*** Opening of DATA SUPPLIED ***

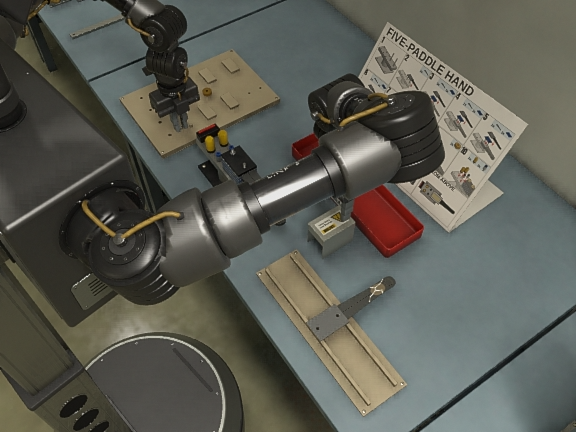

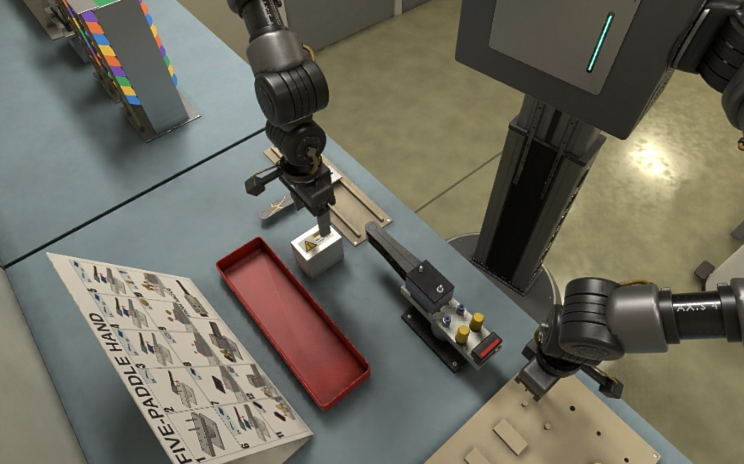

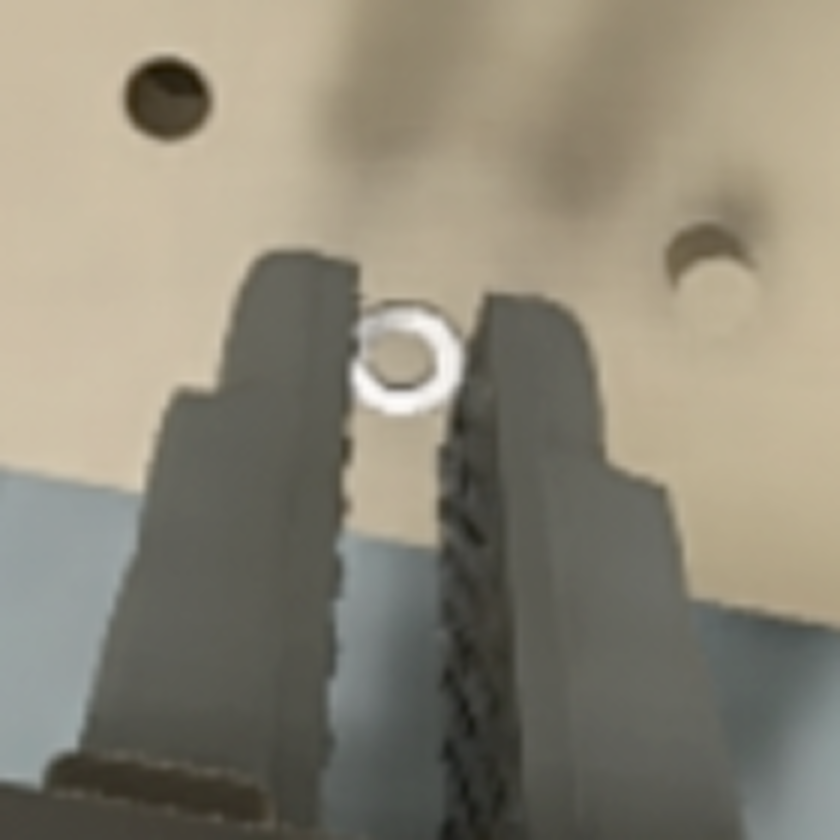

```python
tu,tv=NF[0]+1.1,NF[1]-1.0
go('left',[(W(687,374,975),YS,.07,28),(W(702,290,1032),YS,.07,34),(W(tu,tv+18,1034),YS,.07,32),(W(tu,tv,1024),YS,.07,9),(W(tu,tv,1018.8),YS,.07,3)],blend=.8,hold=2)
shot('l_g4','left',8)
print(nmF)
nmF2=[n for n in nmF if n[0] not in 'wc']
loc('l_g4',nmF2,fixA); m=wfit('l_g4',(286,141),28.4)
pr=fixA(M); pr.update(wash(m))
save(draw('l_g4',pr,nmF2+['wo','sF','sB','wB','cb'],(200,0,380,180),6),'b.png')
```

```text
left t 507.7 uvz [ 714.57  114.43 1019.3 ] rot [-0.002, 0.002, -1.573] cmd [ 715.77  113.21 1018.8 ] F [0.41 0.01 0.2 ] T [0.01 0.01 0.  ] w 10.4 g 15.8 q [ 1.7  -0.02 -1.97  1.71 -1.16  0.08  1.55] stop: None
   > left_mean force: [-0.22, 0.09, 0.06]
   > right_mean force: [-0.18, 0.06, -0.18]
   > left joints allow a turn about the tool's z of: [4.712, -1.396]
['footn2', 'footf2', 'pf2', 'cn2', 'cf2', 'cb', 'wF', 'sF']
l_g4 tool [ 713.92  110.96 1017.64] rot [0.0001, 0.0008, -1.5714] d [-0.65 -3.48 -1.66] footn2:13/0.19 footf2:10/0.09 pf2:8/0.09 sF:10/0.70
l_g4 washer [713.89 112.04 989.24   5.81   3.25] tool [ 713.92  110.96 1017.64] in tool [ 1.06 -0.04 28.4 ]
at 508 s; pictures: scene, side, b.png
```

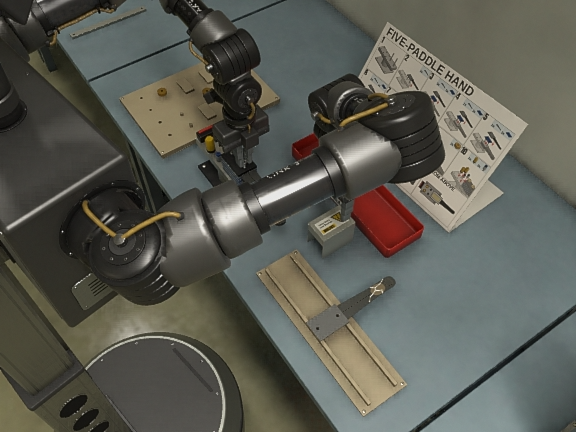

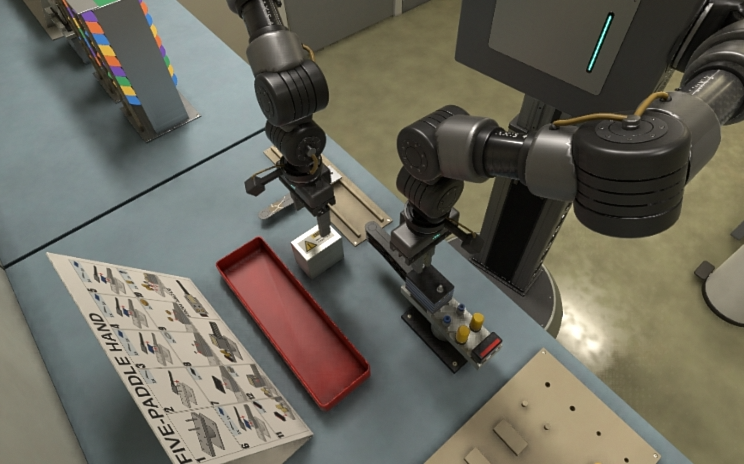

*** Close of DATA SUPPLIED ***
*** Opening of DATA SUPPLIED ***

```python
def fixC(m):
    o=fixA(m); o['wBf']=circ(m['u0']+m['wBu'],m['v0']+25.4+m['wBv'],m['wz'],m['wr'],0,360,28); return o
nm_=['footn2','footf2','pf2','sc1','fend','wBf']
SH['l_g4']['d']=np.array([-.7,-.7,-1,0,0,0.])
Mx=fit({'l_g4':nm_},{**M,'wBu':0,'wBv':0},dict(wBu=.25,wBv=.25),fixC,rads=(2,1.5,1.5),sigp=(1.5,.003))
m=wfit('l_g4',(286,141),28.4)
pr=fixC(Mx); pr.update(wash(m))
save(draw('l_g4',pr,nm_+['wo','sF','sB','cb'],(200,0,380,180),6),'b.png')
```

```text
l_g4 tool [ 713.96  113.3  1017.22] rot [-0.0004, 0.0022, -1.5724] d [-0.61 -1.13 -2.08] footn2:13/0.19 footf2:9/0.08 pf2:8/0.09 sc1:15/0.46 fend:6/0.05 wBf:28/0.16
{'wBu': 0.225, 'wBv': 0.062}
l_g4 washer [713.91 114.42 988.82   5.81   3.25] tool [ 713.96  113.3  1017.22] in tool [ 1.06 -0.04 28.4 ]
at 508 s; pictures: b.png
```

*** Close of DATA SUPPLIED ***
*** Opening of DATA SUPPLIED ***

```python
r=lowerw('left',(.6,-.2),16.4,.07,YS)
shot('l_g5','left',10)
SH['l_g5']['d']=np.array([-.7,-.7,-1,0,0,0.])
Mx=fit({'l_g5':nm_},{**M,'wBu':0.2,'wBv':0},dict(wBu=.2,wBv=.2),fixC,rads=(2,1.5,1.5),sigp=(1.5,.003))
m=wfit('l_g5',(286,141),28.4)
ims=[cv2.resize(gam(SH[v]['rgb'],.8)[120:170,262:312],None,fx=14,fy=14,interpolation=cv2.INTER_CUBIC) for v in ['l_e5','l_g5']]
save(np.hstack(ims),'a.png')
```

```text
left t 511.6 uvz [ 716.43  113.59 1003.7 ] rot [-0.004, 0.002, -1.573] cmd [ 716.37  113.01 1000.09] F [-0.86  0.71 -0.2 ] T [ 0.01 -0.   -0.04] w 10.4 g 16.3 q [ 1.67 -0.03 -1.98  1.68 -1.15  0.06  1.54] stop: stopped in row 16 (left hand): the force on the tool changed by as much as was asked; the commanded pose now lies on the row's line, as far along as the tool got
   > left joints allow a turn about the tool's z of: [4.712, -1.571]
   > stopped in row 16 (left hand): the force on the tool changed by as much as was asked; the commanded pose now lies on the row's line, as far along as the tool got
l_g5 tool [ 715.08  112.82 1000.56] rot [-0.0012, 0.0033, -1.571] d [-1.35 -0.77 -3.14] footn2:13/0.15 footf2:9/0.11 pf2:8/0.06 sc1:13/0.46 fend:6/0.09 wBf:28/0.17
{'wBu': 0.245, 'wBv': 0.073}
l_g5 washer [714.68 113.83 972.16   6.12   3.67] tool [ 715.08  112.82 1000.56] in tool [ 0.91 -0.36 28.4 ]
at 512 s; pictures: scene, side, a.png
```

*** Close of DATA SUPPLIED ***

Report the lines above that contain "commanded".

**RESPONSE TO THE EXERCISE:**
left t 511.6 uvz [ 716.43  113.59 1003.7 ] rot [-0.004, 0.002, -1.573] cmd [ 716.37  113.01 1000.09] F [-0.86  0.71 -0.2 ] T [ 0.01 -0.   -0.04] w 10.4 g 16.3 q [ 1.67 -0.03 -1.98  1.68 -1.15  0.06  1.54] stop: stopped in row 16 (left hand): the force on the tool changed by as much as was asked; the commanded pose now lies on the row's line, as far along as the tool got
   > stopped in row 16 (left hand): the force on the tool changed by as much as was asked; the commanded pose now lies on the row's line, as far along as the tool got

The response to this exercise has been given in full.